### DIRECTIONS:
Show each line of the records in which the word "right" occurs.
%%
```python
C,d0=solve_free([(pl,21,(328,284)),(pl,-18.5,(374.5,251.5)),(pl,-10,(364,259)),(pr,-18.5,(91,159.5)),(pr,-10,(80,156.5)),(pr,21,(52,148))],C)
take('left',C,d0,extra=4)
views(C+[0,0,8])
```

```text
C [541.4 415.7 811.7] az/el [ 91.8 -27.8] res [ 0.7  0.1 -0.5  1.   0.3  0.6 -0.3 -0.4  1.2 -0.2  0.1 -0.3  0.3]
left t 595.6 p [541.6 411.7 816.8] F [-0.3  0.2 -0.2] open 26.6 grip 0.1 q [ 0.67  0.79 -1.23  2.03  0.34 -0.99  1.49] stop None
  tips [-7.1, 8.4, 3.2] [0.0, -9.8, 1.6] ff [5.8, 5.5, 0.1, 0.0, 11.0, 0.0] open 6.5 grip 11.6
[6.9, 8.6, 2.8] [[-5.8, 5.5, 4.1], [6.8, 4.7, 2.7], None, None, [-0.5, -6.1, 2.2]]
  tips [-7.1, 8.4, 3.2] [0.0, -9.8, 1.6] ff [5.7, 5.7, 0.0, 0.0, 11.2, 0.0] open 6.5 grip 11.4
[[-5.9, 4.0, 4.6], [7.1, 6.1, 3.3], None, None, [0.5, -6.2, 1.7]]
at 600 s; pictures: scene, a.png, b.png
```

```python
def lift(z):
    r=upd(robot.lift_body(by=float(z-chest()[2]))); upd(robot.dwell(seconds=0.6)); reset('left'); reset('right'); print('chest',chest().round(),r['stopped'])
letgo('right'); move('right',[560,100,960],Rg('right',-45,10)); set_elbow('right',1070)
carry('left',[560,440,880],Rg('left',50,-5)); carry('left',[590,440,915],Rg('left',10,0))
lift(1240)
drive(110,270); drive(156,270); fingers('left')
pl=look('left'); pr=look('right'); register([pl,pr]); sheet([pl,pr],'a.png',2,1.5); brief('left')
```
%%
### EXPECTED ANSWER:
    r=upd(robot.lift_body(by=float(z-chest()[2]))); upd(robot.dwell(seconds=0.6)); reset('left'); reset('right'); print('chest',chest().round(),r['stopped'])
letgo('right'); move('right',[560,100,960],Rg('right',-45,10)); set_elbow('right',1070)
pl=look('left'); pr=look('right'); register([pl,pr]); sheet([pl,pr],'a.png',2,1.5); brief('left')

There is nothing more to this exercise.